Gold bulls lured back for first time in two months
New York (Oct 20) Speculators added bullish gold bets for the first time in nine weeks as concern that global economic growth is slowing whipsawed equity markets.
The gain in the net-long position in New York gold futures and options snapped the longest run of reductions since 2010. Prices rose for a second week as global equities retreated to an eight-month low.
More than $3.2 trillion was wiped from the value of world shares this month as the International Monetary Fund cut its outlook for global growth in 2015. Federal Reserve policy makers identified slowing foreign economies as a risk to the U.S., spurring the fastest purchases of gold held through exchange- traded products since July.
“In the last couple of weeks, it has become a lot clearer that when money is flowing out of all asset classes, it does not seem to be flowing out of the gold market,” Eric Zoldan, a New York-based certified investment management analyst with JHS Capital Advisors, which oversees about $4 billion, said Oct. 16. “As the news flow continues to come out that the global economy and demand for things is deteriorating, it leads investors back to the asset class of gold.”
Futures increased 1.4 percent to $1,239 an ounce on the Comex in New York last week, after a 2.4 percent gain in the prior week that was the biggest since June. The Bloomberg Commodity Index of 22 raw materials fell 0.6 percent last week. The MSCI All-Country World Index of equities slipped 0.9 percent and reached the lowest since February on Oct. 16. The Bloomberg Dollar Spot Index dropped 0.6 percent.

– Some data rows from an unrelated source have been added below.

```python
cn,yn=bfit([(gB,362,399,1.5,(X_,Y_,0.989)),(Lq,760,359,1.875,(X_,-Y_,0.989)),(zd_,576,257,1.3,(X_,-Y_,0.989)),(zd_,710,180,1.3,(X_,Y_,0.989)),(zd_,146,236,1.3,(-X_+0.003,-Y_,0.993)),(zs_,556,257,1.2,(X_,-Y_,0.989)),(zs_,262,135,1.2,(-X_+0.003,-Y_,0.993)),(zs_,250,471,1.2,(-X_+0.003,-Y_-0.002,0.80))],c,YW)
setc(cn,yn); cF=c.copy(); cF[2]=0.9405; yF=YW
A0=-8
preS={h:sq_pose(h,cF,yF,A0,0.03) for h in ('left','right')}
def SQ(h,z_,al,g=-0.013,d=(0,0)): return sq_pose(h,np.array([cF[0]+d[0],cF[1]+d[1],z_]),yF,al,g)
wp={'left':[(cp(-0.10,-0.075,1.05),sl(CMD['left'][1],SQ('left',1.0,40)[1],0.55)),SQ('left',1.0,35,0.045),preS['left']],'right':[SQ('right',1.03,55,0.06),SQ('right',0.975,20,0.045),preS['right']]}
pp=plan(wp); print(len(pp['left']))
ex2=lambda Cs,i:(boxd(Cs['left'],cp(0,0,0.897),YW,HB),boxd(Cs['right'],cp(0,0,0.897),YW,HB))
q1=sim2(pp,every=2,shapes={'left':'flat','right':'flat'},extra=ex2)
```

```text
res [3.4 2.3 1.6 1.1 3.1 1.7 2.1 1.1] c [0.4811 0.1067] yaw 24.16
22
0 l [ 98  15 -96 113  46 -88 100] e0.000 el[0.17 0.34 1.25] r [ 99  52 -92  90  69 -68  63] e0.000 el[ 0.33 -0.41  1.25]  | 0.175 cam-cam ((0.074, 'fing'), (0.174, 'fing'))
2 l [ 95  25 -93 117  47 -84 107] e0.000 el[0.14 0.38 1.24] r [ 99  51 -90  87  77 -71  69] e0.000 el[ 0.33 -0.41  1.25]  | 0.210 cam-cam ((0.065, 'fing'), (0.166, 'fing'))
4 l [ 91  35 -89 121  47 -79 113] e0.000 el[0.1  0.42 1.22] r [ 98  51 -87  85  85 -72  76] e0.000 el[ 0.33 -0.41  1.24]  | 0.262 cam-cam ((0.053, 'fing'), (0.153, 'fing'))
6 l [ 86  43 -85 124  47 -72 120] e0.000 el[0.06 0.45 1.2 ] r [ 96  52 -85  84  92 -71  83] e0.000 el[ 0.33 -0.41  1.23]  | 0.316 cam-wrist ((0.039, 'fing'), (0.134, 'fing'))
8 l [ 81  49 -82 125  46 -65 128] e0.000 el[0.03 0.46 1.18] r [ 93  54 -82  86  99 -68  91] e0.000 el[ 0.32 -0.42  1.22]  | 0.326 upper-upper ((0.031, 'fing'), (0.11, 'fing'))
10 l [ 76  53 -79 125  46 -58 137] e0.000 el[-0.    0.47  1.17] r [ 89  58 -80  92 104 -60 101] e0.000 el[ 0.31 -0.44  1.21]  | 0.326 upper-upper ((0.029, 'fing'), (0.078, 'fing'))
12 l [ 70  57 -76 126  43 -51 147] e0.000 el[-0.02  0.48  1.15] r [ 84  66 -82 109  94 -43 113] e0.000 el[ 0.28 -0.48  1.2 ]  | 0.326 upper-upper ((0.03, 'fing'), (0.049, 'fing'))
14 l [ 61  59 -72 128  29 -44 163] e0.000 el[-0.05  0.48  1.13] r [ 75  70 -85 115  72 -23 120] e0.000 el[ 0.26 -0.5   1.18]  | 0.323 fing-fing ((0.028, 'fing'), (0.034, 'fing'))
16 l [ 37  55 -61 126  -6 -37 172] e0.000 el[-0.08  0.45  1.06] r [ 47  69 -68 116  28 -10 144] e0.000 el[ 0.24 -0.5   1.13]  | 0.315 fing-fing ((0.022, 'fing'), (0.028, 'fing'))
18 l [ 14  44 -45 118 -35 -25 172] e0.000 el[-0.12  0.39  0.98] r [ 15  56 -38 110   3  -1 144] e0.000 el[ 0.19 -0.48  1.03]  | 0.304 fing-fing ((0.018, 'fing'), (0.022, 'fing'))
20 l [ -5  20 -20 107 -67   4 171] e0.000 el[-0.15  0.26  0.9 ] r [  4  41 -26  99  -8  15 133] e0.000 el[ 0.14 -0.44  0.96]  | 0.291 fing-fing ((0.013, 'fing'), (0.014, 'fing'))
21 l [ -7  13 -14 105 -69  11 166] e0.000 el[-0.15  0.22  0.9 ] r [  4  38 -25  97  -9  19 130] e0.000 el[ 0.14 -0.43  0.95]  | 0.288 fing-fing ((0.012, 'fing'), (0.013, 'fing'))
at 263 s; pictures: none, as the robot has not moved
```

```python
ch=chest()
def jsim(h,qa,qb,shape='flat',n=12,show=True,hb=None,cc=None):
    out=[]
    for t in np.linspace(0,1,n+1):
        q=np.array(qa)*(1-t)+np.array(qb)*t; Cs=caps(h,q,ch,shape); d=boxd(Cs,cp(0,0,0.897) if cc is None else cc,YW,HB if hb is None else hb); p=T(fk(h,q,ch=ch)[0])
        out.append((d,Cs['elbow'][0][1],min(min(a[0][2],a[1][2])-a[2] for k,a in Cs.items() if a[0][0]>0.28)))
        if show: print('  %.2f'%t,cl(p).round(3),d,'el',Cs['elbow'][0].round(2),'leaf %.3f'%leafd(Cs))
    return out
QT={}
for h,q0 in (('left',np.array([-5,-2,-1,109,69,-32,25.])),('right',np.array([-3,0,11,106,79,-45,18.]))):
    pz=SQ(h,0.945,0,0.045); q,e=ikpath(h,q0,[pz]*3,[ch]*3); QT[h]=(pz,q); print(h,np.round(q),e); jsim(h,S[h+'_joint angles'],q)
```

The net-long position in gold jumped 39 percent to 51,994 futures and options contracts in the week ended Oct. 14, according to U.S. Commodity Futures Trading Commission data published three days later. That was the biggest gain since June 24. Short holdings betting on a decline shrank 1.7 percent.
About $2.1 billion was added to the value of global gold ETPs in the two weeks ended Oct. 17. Germany cut its growth outlook through 2015 and investor confidence dropped to the weakest in two years, separate reports showed Oct. 14.
Signs of slowing expansion have increased speculation that global central bankers will increase stimulus measures and the Fed will delay raising interest rates. The European Central Bank will start within days to purchase assets, Benoit Coeure, an executive board member, said Oct. 17. A day earlier, St. Louis Fed Bank President James Bullard said policy makers should consider delaying the end of its bond-purchase program.
Gold surged 70 percent from December 2008 to June 2011 as global central banks increased money supplies on an unprecedented scale, spurring inflation concerns.
Prices dropped 8.4 percent last quarter as investors bet an accelerating U.S. economy would prompt the Fed to raise borrowing costs. Confidence among American consumers rose this month to the highest in seven years, a private report showed Oct. 17. Rising rates reduce gold’s allure because the metal generally only offers investors returns through price gains, while a stronger dollar typically cuts demand for a store of value.
Investors pulled $1.1 billion from exchange-traded funds that track precious metals since the start of the year, while holdings in energy and industrial-metals funds have gained, data compiled by Bloomberg show. Bank of America Merrill Lynch last week lowered its 2015 outlook for bullion by 11 percent to $1,225. In 2013, gold fell 28 percent as some investors lost faith in the metal as a store of value.
“For gold, I think this is a short-term shift in market sentiment rather than a change in underlying fundamentals,” Rob Haworth, a senior investment strategist in Seattle at U.S. Bank Wealth Management which oversees about $120 billion, said Oct. 15. “Fundamentals in the U.S. remain good. Fundamentals in Europe are not great, but they are not horrible either. The economic story is not falling apart.”
Net-bullish holdings across 18 U.S.-traded commodities rose 12 percent to 488,295 contracts as of Oct. 14, the CFTC data show.
Speculators got less bearish on copper, taking their net- short position to 11,375 contracts from 21,249 a week earlier. Work began on more U.S. homes in September, the Commerce Department said Oct. 17. The Copper Development Association estimates that the average single-family home uses 439 pounds (199 kilograms) of the metal, needed for wires and plumbing.